Here follows that collection of functions, with comments, and a simple demo at the end:

/* MinHeap:
 * A collection of functions that operate on an array 
 * of [key,...data] elements (nodes).
 */
const MinHeap = { 
    /* siftDown:
     * The node at the given index of the given heap is sifted down in  
     * its subtree until it does not have a child with a lesser value. 
     */
    siftDown(arr, i=0, value=arr[i]) {
        if (i < arr.length) {
            let key = value[0]; // Grab the value to compare with
            while (true) {
                // Choose the child with the least value
                let j = i*2+1;
                if (j+1 < arr.length && arr[j][0] > arr[j+1][0]) j++;
                // If no child has lesser value, then we've found the spot!
                if (j >= arr.length || key <= arr[j][0]) break;
                // Copy the selected child node one level up...
                arr[i] = arr[j];
                // ...and consider the child slot for putting our sifted node
                i = j;
            }
            arr[i] = value; // Place the sifted node at the found spot
        }
    },
    /* heapify:
     * The given array is reordered in-place so that it becomes a valid heap.
     * Elements in the given array must have a [0] property (e.g. arrays). 
     * That [0] value serves as the key to establish the heap order.

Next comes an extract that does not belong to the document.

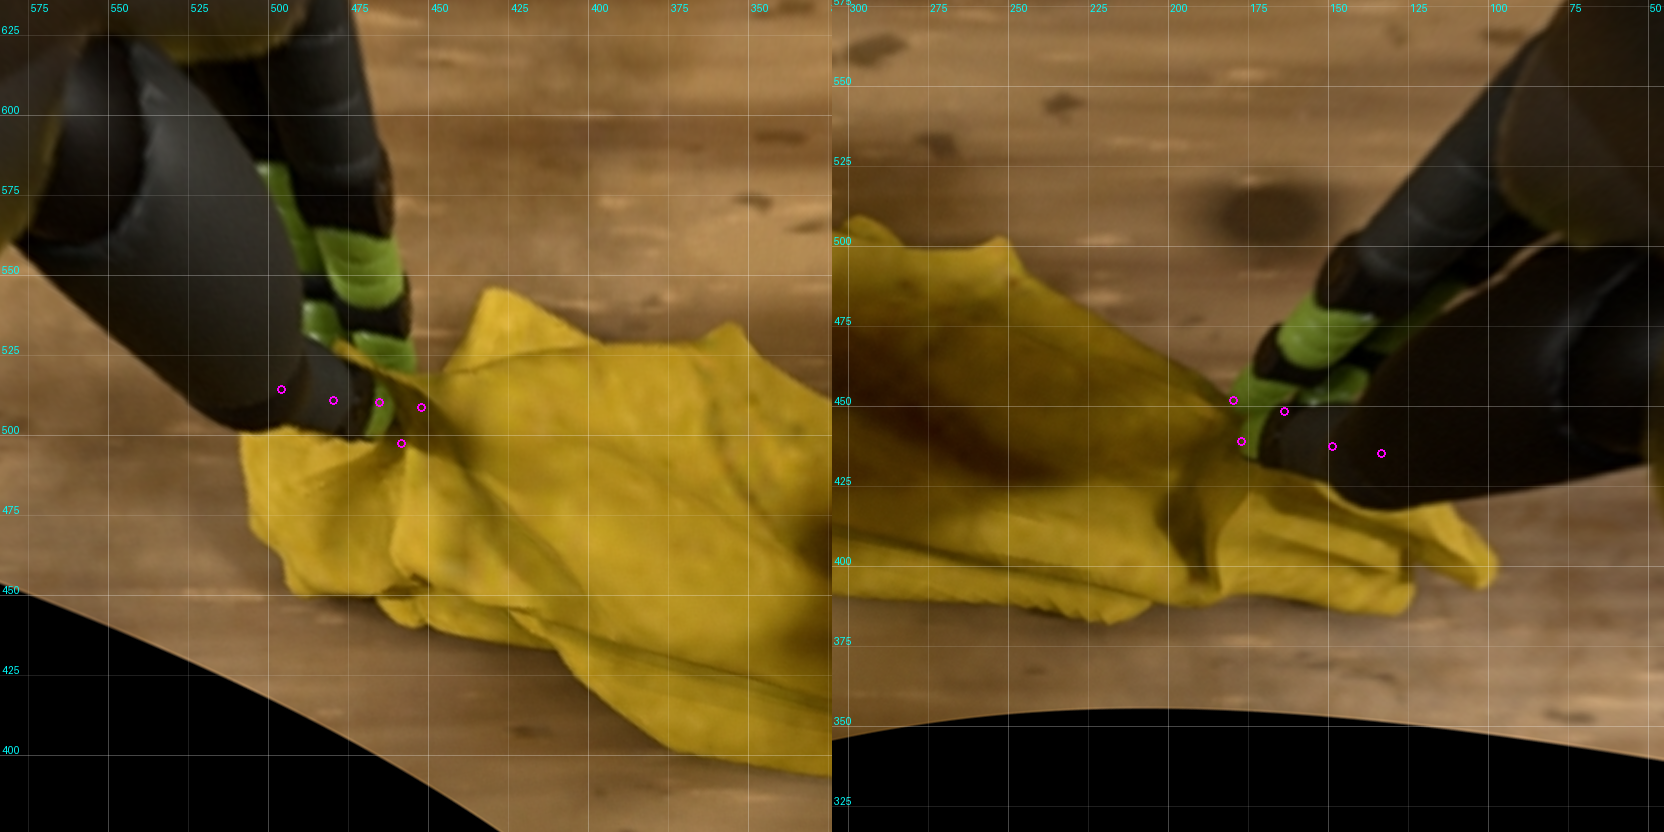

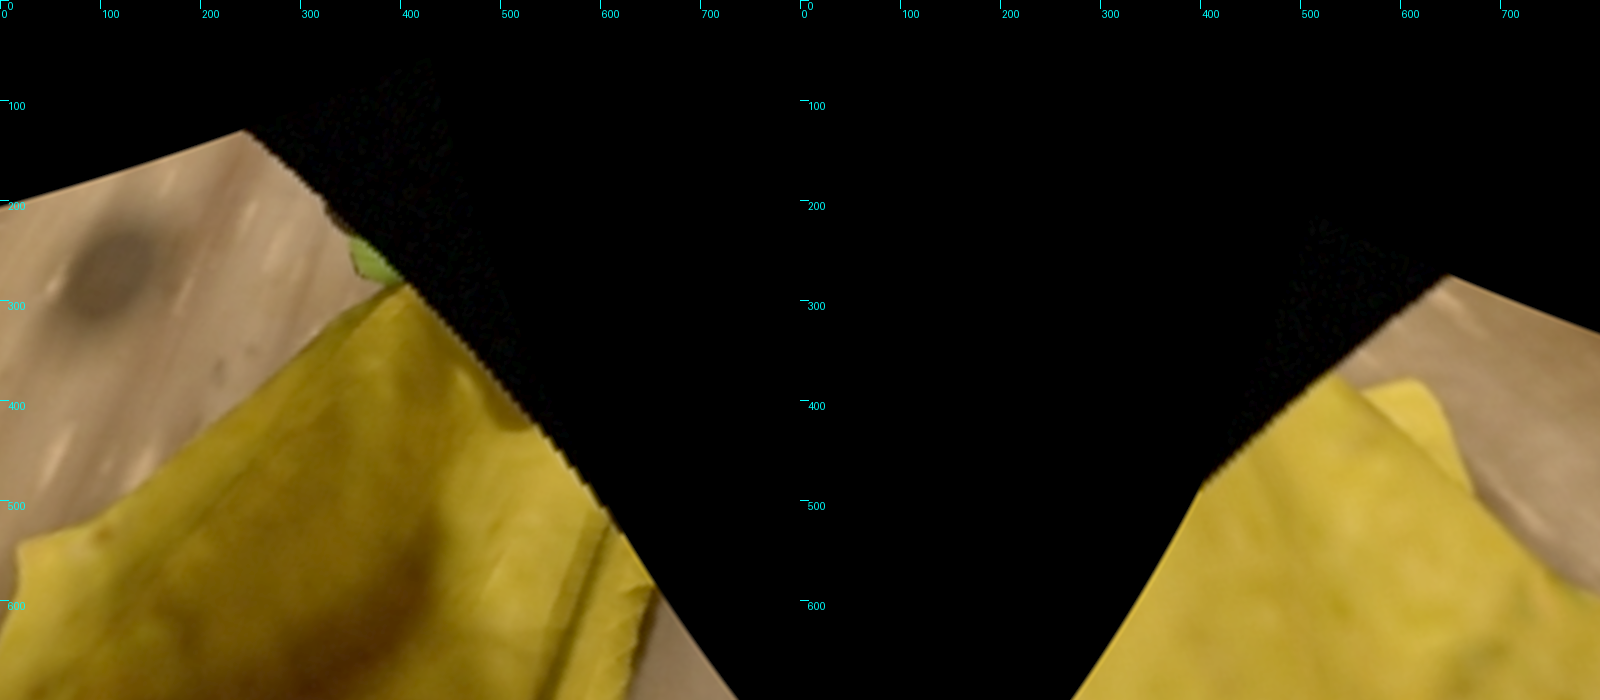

The rest 
     * of such an element is just payload. It also returns the heap.
     */
    heapify(arr) {
        // Establish heap with an incremental, bottom-up process
        for (let i = arr.length>>1; i--; ) this.siftDown(arr, i);
        return arr;
    },
    /* pop:
     * Extracts the root of the given heap, and returns it (the subarray).
     * Returns undefined if the heap is empty
     */
    pop(arr) {
        // Pop the last leaf from the given heap, and exchange it with its root
        return this.exchange(arr, arr.pop()); // Returns the old root
    },
    /* exchange:
     * Replaces the root node of the given heap with the given node, and 
     * returns the previous root. Returns the given node if the heap is empty.
     * This is similar to a call of pop and push, but is more efficient.
     */
    exchange(arr, value) {
        if (!arr.length) return value;
        // Get the root node, so to return it later
        let oldValue = arr[0];
        // Inject the replacing node using the sift-down process
        this.siftDown(arr, 0, value);
        return oldValue;
    },
    /* push:
     * Inserts the given node into the given heap. It returns the heap.
     */
    push(arr, value) {
        let key = value[0],
            // First assume the insertion spot is at the very end (as a leaf)
            i = arr.length,
            j;
        // Then follow the path to the root, moving values down for as long 
        // as they are greater than the value to be inserted
        while ((j = (i-1)>>1) >= 0 && key < arr[j][0]) {
            arr[i] = arr[j];
            i = j;
        }
        // Found the insertion spot
        arr[i] = value;
        return arr;
    }
};

// Simple Demo:

let heap = [];
MinHeap.push(heap, [26, "Helen"]);
MinHeap.push(heap, [15, "Mike"]);
MinHeap.push(heap, [20, "Samantha"]);
MinHeap.push(heap, [21, "Timothy"]);
MinHeap.push(heap, [19, "Patricia"]);

let [age, name] = MinHeap.pop(heap);
console.log(`${name} is the youngest with ${age} years`);
([age, name] = MinHeap.pop(heap));
console.log(`Next is ${name} with ${age} years`);

For a more realistic example, see the implementation of Dijkstra's shortest path algorithm .
Here is the same MinHeap collection, but minified, together with its MaxHeap mirror:

const MinHeap={siftDown(h,i=0,v=h[i]){if(i<h.length){let k=v[0];while(1){let j=i*2+1;if(j+1<h.length&&h[j][0]>h[j+1][0])j++;if(j>=h.length||k<=h[j][0])break;h[i]=h[j];i=j;}h[i]=v}},heapify(h){for(let i=h.length>>1;i--;)this.siftDown(h,i);return h},pop(h){return this.exchange(h,h.pop())},exchange(h,v){if(!h.length)return v;let w=h[0];this.siftDown(h,0,v);return w},push(h,v){let k=v[0],i=h.length,j;while((j=(i-1)>>1)>=0&&k<h[j][0]){h[i]=h[j];i=j}h[i]=v;return h}};
const MaxHeap={siftDown(h,i=0,v=h[i]){if(i<h.length){let k=v[0];while(1){let j=i*2+1;if(j+1<h.length&&h[j][0]<h[j+1][0])j++;if(j>=h.length||k>=h[j][0])break;h[i]=h[j];i=j;}h[i]=v}},heapify(h){for(let i=h.length>>1;i--;)this.siftDown(h,i);return h},pop(h){return this.exchange(h,h.pop())},exchange(h,v){if(!h.length)return v;let w=h[0];this.siftDown(h,0,v);return w},push(h,v){let k=v[0],i=h.length,j;while((j=(i-1)>>1)>=0&&k>h[j][0]){h[i]=h[j];i=j}h[i]=v;return h}};
odopli94

odopli945#

从@gyre的回答中得到了一些灵感,用TypeScript写了一个简约的版本,大约缩小了550字节。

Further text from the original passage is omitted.